I decided to limit what I could spend on "fun" expenses. I gave myself $100 every fifteen days to spend on restaurants, videogames, movies, bars, anything. I took out the cash every paycheck and if it ran out, that was it. I was out. I couldn't get more. Thems the rules.

I also started to seriously evaluate my bills. I had a $90 cell phone bill for a phone I used once or twice a week. I had a Mediacom bill of $80 that covered Internet, cable, and phone for my apartment. I paid $60 for a parking spot each month. My apartment shared a brick wall with the out of doors, so my heating and air conditioning bill was nearly $250 every month. All that combined was $480 for bills on top of my $650 rent.
These women are very concerned about Bills, Bills, Bills. Also, one of them is Beyonce. I bet the other three wish they were Beyonce instead of being whoever they are.
 Around this time I was spending pretty much all of my time at Kelsey's house. After work, I'd usually stop by my apartment to change clothes and get my mail. Then I'd spend time with Kelsey and Dottie until they went to bed. Afterwards, I'd drive to my apartment and read until I fell asleep. I rarely turned on the TV. I was never at my apartment during the times I'd need to pay for a parking spot. Basically, I was wasting a lot of money on stuff I thought I needed but never actually used.

I quickly cut all the unnecessary apartment expenses. I stopped air conditioning and heating the place during the day. I'd use blankets in the winter and wear tightie whities in the summer. I'd survive.
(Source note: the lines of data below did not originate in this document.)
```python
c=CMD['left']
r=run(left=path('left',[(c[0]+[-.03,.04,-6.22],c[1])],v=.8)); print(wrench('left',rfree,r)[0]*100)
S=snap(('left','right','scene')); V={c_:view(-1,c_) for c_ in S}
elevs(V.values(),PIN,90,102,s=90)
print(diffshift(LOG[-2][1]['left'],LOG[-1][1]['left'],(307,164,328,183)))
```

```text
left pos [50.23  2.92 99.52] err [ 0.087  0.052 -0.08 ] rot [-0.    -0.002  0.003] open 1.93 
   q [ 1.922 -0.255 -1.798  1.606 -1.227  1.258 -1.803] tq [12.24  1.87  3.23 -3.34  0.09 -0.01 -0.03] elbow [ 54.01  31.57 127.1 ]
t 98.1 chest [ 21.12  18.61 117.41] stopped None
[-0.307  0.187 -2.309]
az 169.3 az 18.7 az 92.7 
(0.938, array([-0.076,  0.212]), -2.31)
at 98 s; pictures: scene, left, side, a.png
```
By combining the bill cutting and the hard budgeting, I was able to start watching my bank account grow each month instead of break even. Sure, I had to defend my innocence when friends and family started to call me "cheap," but it was worth it. I started to feel more secure in my finances, and I got used to living like a near hobo. I could have lived that way forever, but fate intervened.
Kelsey did not want to a be hobo.
When Kelsey and I got married the following July, she didn't take too kindly to becoming a hobette. She didn't understand why a couple with two incomes couldn't occasionally enjoy a treat here and there. I started to think about it, and I didn't understand it either. But that is a story for another Monday. Next week I'll explain the system Kelsey and I created together after a few months of marriage...it's a system we still use today.

As for my car, I lucked out. The alternator was fine. I simply needed a new car battery (cars have batteries! who knew?) and a new something or other that connects a car battery to a car. But the scare changed me. I can still feel the drop in my stomach and the fear in my chest. I didn't want to feel that way again, and thanks to some planning and some adjusting, I haven't.